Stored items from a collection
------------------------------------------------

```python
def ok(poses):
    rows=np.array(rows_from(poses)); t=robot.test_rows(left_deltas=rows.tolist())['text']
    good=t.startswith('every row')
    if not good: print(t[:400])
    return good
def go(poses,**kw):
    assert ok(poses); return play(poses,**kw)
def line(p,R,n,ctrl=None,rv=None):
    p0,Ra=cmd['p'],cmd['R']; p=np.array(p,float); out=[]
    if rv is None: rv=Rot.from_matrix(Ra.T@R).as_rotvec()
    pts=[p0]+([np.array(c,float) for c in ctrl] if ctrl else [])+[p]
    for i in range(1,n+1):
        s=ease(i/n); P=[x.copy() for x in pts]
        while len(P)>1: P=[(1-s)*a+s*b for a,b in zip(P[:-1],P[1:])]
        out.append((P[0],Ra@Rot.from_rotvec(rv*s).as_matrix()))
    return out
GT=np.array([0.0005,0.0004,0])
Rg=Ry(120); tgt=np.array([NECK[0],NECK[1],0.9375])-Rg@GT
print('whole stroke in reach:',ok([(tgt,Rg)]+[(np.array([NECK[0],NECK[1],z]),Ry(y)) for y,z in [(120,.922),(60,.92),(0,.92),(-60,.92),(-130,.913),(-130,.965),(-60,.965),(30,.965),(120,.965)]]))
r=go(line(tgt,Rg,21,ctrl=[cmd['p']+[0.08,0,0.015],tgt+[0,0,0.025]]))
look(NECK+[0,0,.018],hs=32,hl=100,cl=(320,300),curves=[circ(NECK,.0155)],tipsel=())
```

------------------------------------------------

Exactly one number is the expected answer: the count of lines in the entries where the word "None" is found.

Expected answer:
2